The gap, of 22 percentage points, between the value Millennials place on parenthood over marriage, was just 7 points in 1997. The research found that Millennials, many of whom are the children of divorce and single-parenthood themselves, are also less likely than their elders to say that a child needs both a father and mother at home, that single parenthood and unmarried couple parenthood are bad for society. SMH. So a mere 52% of potential parents think that responsibility is important. Nice. And they are buying into a broken home being actually a good thing. The 22 percent who think being a good spouse isn't important but being a good parent is are truly lost souls. Loving your spouse is the best gift you can ever give your kids. This generation is so lost.

DamianTV
07-25-2017, 08:48 AM
I thought it may be because Americans, on average, both women and men, are just FATTER and that much less attractive to the opposite sex! Or same sex, or Trans, or just fucking whatever the MSM glorifies and throws at us now!

Feeding the Abscess
07-27-2017, 06:59 AM
I thought it may be because Americans, on average, both women and men, are just FATTER and that much less attractive to the opposite sex!
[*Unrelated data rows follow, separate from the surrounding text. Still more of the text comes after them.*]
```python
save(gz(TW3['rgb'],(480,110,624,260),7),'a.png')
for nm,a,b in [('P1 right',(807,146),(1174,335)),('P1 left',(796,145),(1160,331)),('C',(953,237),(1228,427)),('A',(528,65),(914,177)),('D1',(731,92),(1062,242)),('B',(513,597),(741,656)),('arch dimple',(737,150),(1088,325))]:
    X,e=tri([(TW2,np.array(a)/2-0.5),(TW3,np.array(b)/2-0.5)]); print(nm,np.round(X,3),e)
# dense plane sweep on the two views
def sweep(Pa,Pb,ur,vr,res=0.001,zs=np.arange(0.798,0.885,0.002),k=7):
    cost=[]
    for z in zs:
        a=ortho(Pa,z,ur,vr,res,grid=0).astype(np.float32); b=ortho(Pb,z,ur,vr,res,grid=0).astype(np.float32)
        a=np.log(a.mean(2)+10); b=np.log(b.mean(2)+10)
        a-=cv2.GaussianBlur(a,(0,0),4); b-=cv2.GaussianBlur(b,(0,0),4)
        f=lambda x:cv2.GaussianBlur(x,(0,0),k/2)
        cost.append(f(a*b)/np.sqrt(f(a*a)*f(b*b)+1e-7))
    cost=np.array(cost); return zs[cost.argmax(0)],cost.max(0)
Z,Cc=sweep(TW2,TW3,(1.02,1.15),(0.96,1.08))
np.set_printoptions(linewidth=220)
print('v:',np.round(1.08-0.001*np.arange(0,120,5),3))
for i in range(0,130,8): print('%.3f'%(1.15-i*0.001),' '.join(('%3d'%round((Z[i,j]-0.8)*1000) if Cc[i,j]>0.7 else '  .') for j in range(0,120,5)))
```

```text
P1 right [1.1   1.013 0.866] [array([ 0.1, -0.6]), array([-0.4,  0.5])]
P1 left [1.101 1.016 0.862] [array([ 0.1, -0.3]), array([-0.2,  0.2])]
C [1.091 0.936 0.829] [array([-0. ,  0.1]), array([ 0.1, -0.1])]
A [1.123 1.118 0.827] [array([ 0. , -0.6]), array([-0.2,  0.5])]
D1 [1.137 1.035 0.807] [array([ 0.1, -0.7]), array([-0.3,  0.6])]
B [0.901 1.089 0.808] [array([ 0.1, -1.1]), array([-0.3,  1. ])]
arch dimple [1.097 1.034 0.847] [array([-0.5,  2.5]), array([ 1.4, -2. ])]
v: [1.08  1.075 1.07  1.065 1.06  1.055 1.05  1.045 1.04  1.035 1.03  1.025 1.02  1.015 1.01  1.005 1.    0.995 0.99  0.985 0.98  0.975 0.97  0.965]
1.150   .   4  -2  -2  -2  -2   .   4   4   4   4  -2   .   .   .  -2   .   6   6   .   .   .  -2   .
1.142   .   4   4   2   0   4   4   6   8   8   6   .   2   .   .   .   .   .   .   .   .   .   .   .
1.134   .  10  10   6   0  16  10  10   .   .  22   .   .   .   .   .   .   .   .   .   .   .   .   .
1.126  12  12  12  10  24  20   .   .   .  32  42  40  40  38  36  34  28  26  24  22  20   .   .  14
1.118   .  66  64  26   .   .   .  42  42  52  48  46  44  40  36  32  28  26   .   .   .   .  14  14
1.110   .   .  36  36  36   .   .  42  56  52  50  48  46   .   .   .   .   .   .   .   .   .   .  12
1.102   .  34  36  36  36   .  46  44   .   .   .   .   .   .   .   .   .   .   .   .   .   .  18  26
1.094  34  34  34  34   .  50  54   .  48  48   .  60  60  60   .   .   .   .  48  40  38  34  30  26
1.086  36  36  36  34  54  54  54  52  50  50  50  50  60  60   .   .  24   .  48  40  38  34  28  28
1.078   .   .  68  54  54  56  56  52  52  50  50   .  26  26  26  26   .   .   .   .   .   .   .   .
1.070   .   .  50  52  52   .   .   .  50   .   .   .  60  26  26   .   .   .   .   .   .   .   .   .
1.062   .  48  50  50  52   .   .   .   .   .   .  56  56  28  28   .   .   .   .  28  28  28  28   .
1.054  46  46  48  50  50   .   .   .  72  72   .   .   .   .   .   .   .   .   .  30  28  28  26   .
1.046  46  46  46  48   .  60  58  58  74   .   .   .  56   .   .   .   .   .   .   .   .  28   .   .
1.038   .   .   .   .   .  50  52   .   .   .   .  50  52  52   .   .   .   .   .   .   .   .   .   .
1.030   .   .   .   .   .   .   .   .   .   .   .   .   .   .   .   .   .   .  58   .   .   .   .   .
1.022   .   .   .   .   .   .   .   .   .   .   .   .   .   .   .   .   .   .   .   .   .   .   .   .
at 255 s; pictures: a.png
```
Or same sex, or Trans, or just $#@!ing whatever the MSM glorifies and throws at us now!

I'll co-sign that.

I saw an article and graphic the other day that broke down the average number of sexual partners before marriage for an individual (may have just been for women) over the last few decades, and over the last couple of decades, the number of virgins before marriage has risen, but so has the number of people with 10+ partners. The increasing amount of overweight people could well push the extremes of the sexual experience spectrum.